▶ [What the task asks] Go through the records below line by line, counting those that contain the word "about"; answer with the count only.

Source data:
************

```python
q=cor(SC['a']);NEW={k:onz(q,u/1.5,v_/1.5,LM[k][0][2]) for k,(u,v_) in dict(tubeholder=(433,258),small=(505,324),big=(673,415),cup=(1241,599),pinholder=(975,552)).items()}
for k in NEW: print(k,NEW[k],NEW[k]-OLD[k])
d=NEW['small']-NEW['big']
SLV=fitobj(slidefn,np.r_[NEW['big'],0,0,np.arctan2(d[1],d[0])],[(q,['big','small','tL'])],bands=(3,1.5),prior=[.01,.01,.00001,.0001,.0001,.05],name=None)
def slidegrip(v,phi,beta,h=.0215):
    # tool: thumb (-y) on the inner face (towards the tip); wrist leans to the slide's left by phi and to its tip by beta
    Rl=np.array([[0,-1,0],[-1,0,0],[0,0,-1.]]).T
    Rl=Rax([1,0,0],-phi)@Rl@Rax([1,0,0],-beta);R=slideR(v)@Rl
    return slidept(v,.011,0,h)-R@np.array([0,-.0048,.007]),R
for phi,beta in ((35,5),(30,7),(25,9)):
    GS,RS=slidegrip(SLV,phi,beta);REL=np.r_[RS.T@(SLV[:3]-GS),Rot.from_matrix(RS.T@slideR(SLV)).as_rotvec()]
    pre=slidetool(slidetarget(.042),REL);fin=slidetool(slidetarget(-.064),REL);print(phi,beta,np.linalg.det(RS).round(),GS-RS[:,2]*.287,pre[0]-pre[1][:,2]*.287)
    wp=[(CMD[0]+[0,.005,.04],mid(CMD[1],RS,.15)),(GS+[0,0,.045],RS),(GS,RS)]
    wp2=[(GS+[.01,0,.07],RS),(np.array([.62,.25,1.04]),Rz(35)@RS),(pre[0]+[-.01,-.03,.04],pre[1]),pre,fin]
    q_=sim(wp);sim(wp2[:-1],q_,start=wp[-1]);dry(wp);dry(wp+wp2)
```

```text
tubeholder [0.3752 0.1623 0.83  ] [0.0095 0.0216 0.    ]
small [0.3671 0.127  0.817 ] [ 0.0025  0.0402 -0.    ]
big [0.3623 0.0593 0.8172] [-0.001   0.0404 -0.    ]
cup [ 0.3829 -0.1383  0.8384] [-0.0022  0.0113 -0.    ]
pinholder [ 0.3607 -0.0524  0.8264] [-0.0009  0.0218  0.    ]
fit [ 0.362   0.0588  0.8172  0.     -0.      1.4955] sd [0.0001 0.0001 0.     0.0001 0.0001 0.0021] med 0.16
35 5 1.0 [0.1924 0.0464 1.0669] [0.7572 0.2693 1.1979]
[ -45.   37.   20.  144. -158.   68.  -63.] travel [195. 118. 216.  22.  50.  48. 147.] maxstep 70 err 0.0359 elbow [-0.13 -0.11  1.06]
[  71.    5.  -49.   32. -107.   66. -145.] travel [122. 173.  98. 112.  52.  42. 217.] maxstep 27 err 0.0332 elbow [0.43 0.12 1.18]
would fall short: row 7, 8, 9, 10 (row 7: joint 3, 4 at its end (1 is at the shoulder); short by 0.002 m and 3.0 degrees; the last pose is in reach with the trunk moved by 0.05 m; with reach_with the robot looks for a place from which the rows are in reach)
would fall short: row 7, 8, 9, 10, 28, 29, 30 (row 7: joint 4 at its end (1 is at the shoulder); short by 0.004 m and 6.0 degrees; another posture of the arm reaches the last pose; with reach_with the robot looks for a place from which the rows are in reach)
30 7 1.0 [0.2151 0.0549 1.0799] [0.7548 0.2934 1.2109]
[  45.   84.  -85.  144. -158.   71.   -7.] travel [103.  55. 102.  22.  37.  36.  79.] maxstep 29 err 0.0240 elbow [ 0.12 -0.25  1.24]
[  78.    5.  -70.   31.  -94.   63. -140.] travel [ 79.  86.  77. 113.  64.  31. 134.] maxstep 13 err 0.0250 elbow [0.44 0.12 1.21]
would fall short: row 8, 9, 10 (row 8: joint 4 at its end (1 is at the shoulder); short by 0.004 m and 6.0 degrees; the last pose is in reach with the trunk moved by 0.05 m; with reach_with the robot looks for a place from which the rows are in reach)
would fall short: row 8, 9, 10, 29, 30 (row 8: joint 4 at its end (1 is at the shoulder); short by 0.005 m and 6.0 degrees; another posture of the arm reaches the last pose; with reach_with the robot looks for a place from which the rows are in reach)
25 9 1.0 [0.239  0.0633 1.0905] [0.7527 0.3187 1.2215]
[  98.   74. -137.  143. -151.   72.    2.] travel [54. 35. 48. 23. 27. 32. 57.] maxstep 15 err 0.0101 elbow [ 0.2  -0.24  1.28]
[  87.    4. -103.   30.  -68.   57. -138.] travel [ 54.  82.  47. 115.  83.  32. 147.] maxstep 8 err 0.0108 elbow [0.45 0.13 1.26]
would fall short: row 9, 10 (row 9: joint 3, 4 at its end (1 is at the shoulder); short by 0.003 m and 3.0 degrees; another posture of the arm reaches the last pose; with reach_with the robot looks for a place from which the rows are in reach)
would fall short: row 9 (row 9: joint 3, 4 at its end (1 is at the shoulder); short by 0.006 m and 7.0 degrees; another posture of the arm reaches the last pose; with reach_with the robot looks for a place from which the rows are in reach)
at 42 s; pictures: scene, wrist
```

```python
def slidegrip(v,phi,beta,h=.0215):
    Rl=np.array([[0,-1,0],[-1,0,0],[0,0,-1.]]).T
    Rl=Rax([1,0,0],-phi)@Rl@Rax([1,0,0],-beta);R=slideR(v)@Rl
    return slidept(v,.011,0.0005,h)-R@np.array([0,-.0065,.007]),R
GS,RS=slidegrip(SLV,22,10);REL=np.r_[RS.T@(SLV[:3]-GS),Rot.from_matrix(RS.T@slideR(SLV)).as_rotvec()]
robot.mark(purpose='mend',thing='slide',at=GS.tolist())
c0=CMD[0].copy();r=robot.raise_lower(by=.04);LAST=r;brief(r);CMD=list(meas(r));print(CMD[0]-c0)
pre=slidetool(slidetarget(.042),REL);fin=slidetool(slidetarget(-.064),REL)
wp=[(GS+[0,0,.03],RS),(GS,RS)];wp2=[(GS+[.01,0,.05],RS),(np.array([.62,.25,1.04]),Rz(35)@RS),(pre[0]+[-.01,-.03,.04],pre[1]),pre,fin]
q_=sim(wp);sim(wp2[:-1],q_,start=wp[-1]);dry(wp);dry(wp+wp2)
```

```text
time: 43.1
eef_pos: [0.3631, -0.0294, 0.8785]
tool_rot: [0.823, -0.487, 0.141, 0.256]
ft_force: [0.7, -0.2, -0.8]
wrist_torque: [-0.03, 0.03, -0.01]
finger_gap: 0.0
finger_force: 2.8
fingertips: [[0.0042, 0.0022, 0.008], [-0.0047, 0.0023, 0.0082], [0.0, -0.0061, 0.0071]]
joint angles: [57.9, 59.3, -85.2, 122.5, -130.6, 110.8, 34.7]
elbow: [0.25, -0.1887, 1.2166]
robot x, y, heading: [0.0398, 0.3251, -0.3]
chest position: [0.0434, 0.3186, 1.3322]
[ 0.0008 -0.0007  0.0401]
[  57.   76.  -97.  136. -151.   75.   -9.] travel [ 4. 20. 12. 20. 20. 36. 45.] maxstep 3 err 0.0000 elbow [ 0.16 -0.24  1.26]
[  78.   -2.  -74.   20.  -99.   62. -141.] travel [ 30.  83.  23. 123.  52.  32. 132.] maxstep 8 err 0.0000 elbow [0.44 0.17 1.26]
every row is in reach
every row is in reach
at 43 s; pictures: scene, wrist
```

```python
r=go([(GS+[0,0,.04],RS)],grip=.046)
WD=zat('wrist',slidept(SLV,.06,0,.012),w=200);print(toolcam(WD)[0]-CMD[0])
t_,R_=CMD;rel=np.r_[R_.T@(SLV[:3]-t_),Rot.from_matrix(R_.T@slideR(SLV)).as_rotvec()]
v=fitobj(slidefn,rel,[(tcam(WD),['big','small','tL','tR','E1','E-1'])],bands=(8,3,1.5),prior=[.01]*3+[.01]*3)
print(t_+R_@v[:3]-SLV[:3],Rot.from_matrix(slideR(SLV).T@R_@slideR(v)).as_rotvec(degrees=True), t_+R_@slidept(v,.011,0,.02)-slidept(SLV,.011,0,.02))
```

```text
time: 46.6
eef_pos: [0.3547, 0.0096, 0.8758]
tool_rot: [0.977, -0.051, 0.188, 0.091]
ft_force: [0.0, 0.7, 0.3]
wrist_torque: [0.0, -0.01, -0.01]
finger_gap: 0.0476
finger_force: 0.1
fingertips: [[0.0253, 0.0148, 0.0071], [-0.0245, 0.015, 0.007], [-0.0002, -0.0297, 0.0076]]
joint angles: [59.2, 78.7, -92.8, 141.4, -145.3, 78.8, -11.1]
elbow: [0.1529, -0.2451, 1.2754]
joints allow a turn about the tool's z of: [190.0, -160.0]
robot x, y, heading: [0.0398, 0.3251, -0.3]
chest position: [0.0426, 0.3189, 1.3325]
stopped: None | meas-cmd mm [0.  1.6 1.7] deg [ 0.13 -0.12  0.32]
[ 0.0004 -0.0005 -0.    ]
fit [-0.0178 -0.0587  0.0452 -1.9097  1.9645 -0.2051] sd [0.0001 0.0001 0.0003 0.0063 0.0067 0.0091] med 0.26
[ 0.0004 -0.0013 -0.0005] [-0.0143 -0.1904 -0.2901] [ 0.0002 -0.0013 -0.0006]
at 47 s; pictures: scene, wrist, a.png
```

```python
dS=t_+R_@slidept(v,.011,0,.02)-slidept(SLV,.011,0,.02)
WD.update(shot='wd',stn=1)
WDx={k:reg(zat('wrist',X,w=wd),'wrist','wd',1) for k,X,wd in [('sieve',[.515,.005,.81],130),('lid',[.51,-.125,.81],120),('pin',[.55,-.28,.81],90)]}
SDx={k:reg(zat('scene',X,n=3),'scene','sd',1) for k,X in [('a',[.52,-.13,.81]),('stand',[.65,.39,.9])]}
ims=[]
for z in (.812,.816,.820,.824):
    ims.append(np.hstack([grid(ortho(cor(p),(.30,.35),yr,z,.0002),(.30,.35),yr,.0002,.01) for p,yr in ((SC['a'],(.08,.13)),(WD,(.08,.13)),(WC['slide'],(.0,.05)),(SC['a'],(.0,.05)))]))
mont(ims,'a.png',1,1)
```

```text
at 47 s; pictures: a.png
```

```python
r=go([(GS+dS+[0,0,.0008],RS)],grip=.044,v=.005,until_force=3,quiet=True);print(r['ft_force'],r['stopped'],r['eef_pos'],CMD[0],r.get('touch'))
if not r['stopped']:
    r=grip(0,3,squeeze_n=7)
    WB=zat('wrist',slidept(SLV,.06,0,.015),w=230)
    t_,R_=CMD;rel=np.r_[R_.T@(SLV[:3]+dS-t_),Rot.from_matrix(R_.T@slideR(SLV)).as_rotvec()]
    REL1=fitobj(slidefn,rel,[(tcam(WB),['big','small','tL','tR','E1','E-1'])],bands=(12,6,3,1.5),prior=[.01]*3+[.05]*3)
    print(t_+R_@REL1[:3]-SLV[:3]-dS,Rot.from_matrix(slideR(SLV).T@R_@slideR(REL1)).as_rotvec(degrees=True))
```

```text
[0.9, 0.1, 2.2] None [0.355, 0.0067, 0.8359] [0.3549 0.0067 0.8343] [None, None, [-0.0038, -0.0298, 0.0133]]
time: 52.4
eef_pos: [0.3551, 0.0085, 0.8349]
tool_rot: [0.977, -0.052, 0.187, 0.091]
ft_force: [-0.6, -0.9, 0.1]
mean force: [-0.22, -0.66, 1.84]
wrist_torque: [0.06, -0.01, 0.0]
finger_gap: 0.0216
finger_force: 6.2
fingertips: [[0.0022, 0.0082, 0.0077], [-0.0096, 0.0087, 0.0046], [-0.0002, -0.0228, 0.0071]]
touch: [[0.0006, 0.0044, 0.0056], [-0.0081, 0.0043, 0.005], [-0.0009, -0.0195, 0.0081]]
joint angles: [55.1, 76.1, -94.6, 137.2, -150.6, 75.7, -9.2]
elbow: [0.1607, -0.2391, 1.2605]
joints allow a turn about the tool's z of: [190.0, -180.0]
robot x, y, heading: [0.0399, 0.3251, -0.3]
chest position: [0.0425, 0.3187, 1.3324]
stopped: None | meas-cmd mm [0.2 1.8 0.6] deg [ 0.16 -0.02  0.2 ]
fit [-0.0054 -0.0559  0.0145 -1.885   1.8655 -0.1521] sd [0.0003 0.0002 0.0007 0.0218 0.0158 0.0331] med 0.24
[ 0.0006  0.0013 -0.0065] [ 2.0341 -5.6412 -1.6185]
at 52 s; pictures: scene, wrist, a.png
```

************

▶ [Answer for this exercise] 2